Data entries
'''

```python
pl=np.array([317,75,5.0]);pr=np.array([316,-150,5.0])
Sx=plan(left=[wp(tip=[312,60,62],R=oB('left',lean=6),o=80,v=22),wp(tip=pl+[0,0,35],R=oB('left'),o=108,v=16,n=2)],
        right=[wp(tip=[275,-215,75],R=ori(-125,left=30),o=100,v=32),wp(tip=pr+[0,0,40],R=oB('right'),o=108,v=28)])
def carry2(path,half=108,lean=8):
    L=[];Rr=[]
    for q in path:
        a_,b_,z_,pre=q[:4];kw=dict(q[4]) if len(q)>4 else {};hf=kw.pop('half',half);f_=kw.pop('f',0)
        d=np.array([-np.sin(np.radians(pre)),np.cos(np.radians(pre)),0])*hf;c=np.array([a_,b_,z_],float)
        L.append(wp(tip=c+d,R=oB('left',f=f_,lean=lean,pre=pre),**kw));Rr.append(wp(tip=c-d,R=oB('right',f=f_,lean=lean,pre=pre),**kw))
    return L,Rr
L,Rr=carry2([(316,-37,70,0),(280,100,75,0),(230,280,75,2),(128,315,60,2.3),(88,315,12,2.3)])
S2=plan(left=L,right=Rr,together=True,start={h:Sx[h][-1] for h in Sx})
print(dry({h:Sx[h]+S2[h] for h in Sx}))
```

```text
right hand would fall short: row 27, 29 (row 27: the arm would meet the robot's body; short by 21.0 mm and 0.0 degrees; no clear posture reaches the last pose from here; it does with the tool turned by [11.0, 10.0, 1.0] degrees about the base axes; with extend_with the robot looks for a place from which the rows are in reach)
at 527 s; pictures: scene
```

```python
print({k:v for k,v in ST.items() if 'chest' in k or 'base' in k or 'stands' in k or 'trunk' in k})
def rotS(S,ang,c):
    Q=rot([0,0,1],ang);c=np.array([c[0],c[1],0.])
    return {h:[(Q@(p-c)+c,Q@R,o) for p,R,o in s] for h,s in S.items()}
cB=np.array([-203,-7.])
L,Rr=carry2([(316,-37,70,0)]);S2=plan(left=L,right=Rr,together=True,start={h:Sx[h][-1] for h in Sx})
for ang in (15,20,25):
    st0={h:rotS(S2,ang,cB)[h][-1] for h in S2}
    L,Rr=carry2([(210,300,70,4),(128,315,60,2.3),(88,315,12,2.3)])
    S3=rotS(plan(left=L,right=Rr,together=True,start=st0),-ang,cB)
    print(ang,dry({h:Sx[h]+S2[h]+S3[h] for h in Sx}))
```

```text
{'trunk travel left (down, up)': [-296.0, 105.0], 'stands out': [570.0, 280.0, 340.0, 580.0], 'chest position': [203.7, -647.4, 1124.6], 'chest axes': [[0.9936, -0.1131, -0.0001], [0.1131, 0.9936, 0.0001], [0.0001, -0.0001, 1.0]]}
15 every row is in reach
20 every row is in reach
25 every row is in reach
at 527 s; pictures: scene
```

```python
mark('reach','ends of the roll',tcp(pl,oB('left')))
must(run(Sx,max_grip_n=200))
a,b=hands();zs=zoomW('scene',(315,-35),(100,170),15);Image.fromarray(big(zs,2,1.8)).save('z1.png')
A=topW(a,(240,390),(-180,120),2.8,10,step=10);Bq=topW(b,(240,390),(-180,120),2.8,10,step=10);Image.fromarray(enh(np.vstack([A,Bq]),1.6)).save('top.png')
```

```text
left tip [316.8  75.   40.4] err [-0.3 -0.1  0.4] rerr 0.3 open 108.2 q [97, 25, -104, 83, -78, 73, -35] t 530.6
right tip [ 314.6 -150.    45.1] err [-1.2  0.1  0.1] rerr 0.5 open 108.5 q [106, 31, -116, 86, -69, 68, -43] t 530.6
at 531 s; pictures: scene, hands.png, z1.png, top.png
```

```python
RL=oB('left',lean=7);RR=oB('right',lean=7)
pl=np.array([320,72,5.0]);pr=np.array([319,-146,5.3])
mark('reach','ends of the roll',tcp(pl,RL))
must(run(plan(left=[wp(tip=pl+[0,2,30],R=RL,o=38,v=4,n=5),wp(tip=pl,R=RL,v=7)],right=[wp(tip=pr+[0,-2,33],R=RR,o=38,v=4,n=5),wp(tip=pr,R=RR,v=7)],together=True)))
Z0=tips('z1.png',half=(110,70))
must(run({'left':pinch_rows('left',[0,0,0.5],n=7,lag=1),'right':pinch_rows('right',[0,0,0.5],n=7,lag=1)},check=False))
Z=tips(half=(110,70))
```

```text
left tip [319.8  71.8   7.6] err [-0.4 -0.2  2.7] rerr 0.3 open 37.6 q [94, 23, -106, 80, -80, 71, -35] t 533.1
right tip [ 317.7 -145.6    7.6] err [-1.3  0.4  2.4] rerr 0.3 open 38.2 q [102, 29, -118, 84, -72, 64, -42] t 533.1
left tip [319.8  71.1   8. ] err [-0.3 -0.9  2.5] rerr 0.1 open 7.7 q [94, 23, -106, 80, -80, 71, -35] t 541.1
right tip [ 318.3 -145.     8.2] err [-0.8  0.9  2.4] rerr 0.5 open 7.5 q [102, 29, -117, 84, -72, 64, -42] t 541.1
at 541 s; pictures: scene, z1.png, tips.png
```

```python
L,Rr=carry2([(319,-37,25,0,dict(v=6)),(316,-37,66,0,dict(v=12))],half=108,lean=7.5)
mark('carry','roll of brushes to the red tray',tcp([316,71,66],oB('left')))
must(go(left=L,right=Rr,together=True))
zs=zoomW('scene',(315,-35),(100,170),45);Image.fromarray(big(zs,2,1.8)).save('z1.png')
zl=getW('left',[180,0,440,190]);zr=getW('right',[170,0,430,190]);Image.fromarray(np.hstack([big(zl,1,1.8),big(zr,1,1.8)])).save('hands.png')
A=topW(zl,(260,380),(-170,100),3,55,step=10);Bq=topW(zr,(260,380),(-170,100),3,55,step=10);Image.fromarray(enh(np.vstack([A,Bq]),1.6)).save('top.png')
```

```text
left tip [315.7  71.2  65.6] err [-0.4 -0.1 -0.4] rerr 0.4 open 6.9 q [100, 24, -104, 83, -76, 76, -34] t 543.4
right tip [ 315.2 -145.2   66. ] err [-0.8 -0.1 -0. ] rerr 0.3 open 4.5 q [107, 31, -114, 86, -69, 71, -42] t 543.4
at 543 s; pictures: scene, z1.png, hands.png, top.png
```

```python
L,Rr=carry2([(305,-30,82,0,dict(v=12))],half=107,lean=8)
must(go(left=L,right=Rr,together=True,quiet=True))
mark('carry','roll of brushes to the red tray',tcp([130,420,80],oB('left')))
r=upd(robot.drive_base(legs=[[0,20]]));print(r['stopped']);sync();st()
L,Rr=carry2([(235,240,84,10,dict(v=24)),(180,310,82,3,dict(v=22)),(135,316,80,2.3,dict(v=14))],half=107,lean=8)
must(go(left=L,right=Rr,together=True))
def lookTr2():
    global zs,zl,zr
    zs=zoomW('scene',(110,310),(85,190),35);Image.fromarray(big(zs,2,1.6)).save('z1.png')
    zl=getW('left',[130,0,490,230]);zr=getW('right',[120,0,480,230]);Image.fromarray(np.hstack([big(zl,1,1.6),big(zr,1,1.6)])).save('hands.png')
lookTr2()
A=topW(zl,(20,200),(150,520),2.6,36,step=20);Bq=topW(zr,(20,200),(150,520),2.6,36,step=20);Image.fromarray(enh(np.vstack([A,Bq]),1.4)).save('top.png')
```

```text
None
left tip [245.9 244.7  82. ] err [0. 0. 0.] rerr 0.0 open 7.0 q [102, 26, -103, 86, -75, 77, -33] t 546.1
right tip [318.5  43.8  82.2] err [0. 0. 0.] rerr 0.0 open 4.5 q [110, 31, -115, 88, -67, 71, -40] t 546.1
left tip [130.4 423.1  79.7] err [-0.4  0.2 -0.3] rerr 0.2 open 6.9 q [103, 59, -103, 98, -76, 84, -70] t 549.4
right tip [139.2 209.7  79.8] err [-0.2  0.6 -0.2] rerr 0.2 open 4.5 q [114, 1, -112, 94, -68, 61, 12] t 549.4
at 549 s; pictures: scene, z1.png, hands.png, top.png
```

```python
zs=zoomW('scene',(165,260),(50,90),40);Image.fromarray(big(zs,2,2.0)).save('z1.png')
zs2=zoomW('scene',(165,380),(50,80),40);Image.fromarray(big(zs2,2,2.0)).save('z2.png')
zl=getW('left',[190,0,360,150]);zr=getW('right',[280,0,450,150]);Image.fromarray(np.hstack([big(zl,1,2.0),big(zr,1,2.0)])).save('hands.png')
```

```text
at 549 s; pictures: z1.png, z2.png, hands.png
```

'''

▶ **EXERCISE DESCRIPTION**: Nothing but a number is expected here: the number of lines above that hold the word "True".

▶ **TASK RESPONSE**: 7